Monday, July 29, 2019

Daily Quick Read - July 29, 2019

Big Underestimate of Glacier Ice Loss
Until now, scientists had a limited understanding of what happens under the water at the point where land-based glaciers meet the sea. Using a combination of radar, sonar and time-lapse photography, a team of researchers has now provided the first detailed measurements of the underwater changes over time. Their findings suggest that the theories currently used to gauge glacier change are underestimating glaciers' ice loss.

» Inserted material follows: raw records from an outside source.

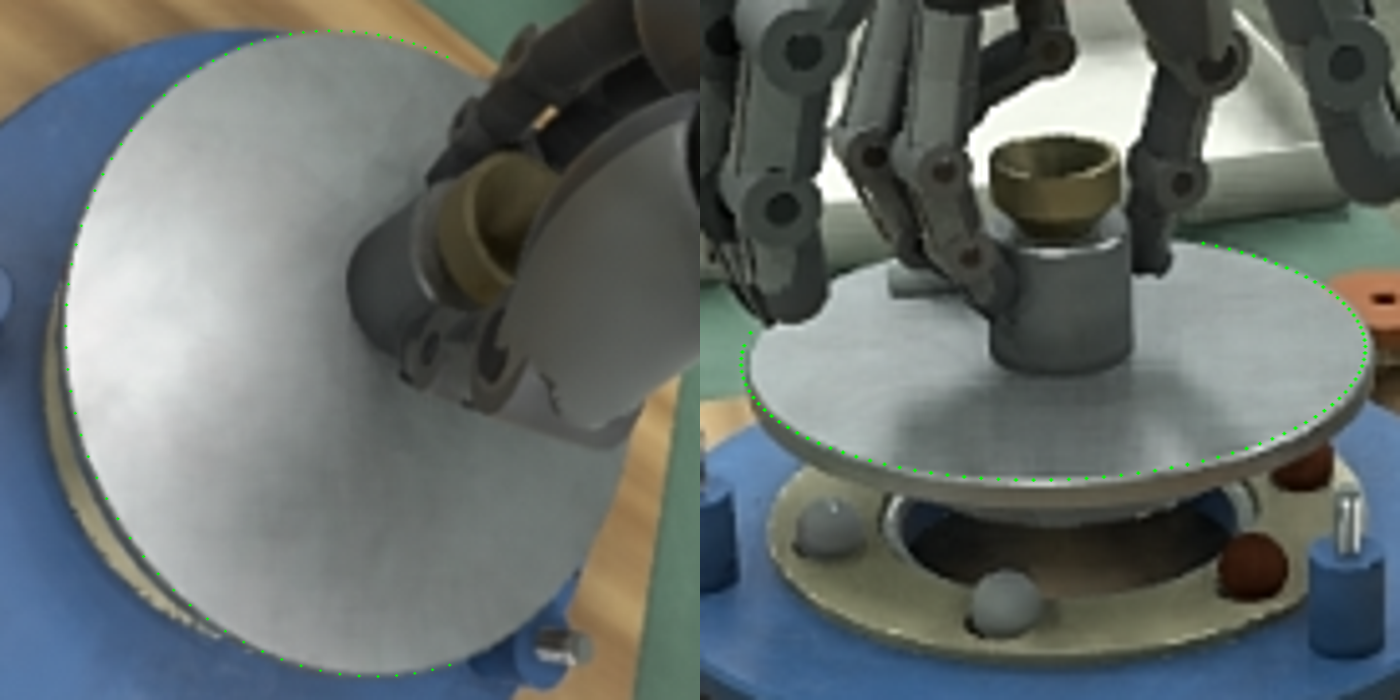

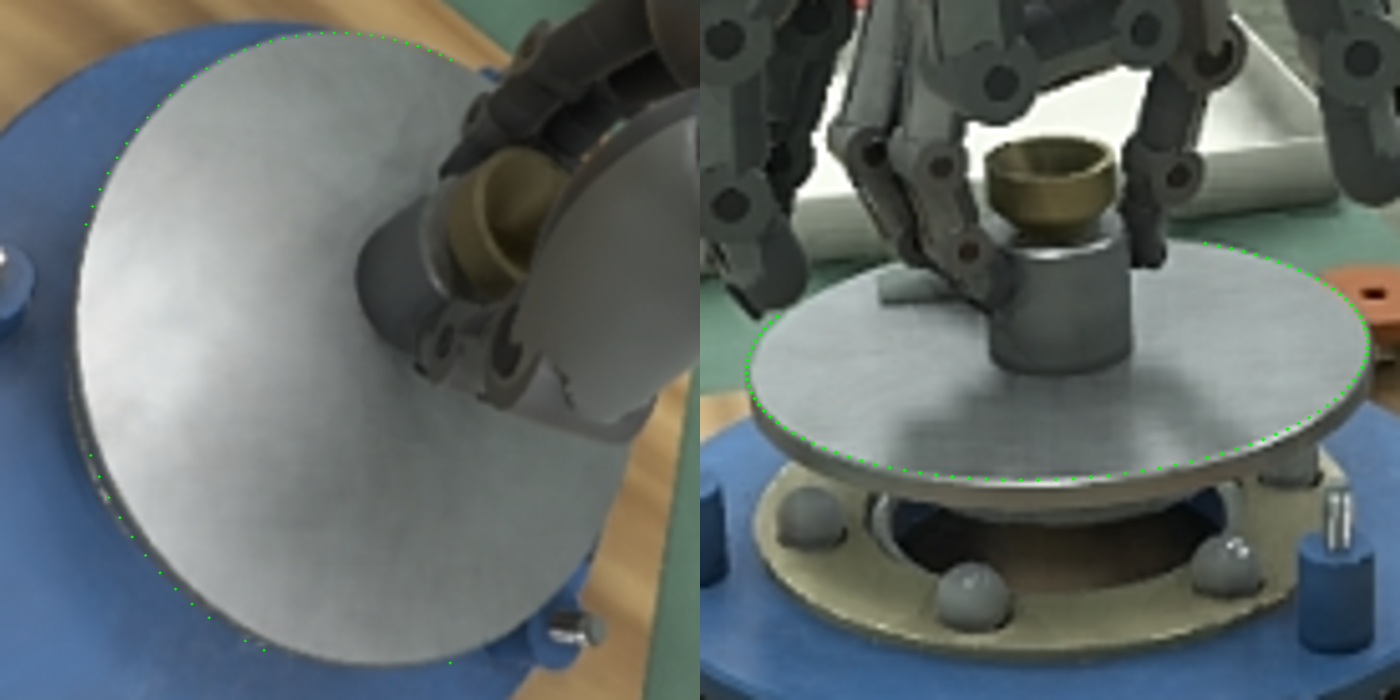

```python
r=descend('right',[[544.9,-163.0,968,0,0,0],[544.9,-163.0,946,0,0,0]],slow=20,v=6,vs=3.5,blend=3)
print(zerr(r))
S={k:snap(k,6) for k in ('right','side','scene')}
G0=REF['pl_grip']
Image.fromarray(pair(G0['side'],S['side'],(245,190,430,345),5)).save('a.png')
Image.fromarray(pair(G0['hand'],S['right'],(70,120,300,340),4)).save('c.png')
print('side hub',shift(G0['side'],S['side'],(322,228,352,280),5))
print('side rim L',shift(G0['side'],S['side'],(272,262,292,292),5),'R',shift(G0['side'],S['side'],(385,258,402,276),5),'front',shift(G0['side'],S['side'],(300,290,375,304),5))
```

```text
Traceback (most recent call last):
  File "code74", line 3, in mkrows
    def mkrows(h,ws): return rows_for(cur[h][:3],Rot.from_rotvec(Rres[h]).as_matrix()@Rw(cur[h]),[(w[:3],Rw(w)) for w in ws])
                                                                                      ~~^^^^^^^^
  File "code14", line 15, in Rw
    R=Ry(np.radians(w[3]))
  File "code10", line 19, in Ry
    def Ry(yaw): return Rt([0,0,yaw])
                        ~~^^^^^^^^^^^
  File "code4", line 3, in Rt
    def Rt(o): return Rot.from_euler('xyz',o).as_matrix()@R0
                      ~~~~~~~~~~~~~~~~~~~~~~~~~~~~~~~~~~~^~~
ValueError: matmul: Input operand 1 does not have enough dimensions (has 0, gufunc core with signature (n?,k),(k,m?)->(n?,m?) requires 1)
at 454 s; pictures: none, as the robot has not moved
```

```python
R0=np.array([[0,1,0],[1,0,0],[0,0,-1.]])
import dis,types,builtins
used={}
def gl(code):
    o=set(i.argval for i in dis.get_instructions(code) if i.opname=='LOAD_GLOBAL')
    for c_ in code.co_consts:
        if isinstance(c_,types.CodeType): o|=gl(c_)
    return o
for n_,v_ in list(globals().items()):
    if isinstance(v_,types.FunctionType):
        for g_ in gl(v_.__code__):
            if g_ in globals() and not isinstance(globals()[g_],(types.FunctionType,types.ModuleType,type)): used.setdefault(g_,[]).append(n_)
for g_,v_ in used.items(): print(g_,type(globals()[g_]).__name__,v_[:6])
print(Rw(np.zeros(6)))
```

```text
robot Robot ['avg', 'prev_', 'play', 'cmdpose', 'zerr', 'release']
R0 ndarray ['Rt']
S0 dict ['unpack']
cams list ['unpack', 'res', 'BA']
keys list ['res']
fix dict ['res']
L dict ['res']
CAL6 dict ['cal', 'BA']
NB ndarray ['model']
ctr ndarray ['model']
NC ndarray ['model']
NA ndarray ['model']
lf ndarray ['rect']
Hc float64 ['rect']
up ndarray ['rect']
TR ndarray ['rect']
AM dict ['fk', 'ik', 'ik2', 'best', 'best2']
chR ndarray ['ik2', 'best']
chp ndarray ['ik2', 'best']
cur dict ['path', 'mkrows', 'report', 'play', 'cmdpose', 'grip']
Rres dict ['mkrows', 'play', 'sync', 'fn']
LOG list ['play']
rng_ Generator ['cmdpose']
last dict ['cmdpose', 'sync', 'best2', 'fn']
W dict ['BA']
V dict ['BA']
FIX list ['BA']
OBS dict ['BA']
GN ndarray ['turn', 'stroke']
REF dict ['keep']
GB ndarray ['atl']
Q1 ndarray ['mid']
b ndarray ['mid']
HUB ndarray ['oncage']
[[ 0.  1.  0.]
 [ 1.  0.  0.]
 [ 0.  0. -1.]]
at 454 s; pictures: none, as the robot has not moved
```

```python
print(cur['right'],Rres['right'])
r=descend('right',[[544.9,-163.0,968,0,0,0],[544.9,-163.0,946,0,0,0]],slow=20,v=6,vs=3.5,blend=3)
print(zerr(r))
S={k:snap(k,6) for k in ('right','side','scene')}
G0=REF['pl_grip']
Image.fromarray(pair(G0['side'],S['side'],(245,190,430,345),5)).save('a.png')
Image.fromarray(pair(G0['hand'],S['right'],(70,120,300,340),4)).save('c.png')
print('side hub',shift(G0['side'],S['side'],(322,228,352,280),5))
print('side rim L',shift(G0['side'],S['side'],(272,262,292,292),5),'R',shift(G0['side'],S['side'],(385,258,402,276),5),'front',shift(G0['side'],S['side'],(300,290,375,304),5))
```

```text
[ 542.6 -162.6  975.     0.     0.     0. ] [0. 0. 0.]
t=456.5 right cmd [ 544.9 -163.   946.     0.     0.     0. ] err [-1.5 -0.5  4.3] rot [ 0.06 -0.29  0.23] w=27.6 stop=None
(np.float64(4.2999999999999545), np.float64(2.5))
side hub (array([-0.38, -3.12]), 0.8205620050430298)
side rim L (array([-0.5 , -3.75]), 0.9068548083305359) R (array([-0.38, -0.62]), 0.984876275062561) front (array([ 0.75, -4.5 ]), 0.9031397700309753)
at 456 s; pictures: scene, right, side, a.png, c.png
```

Chemical Soup - Really It Is
BPA is a chemical that has been extensively used to line almost all canned food and drink. BPA has been linked to reproductive problems for women. BPA is derived from phenol, which is derived from benzene, which is a major component of crude oil and gasoline. The use of BPA is being phased out, but the two chemical that are replacing BPA: BPF and BPS appear to cause health problems in children.
Two chemicals used as substitutes for bisphenol A (BPA) may contribute to childhood weight gain and obesity, according to a study published today in the Journal of the Endocrine Society.
Bisphenol S (BPS) and bisphenol F (BPF) are chemicals similar to BPA, which has been used for decades in plastic and metal food packaging, receipts, and electronics.
While BPA use in products has declined due to increased awareness about its role as an endocrine disrupting chemical, BPS and BPF are increasingly used as replacements but, as structurally similar chemicals to BPA, they seem to have similar health effects — a phenomenon researchers refer to as "regrettable substitutions."
The study adds to mounting evidence that bisphenol chemicals are associated with an increased body mass index in children and teens. It will continue to be an issue "given that human exposure to these compounds is likely to continue to increase in the future," said the study's authors.

The Boys From Brazil


                                                                                                      Nacho Doce/Reuters
Brazilian president Bolsonaro has already declared that Brazil owns the Amazon and will do with the vast area called the lungs of the planet as he (Bolsonaro) pleases. After years of dedicated conservation efforts and routine battles with farming and mining interests, the Amazon rain forest has been turning over to industrial development by an administration that believes that they are doing God’s work. Every minutes an area of rain forest equal to three football fields is being destroyed.
A transition on that scale could have significant implications for global warming since the rain forest absorbs vast amounts of atmospheric carbon. Recent research has shown the potential for massive tree plantings to remove excess carbon from the atmosphere.
"It's very important to keep repeating these concerns. There are a number of tipping points which are not far away," said Philip Fearnside, a professor at Brazil's National Institute of Amazonian Research, as the Guardian reported. "We can't see exactly where they are, but we know they are very close. It means we have to do things right away. Unfortunately that is not what is happening. There are people denying we even have a problem."
After years of conservation, Brazil's environmental track record has nose-dived in the first seven months of Bolsonaro's administration. He has given environmental oversight to the agriculture minister, who is the leader of a farming lobby. His foreign minister called climate science a part of a global Marxist plot.
The boys from Brazil are using the Trump environmental template.

100 Year Droughts 
Global ocean temperature extremes cause weather extremes thousands of miles away. Centuries ago these extremes caused prolonged droughts in the southwest. Climate change is likely to bring them back.

In medieval times, the US Southwest was routinely struck by decades-long droughts. Those megadroughts stopped around 1600, but climate change could bring them back.

In a study published on Wednesday in Science Advances, researchers from Columbia’s Earth Institute used climate models to study what caused the megadroughts. Using historical climate data, they determined that two things were to blame: changing ocean temperatures and excess energy trapped inside the Earth’s atmosphere (called radiative forcing).

Now, with similar trends on the rise again thanks to climate change, the researchers say that the US Southwest (which includes California, Nevada, Utah, Arizona and parts of other states) is likely to experience medieval megadroughts again—and soon.
Mountaineering Mice

                                                                                wikipedia

While climbing the world second highest volcano, Llullaillaco, in 2013 an American climber thought he might be suffering from lack of oxygen when, at an altitude of 20,340 feet, he thought he saw a mouse scurrying along in the frozen landscape. 
A later expedition revealed the animal to be a yellow-rumped leaf-eared mouse (Phyllotis xanthopygus), a known species that lives in the foothills and mountains of the Andes, but can be found as low as sea level. 
That means the mouse has an unprecedented elevation range of more than 20,000 feet. “That wide of a range,” says Scott Steppan, a mouse expert and biology professor at Florida State University, “is extraordinary.”
“No other species does that,” says Steppan, who presented the unpublished finding in late June at the annual meeting of the American Society of Mammalogists in Washington D.C.
The discovery raises many questions. Why do the mice live at such a high elevation, where there is half the oxygen found at sea level? How do they survive in such conditions, where it also dips down to temperatures of minus 60 degrees Fahrenheit in the winter? And what do they eat?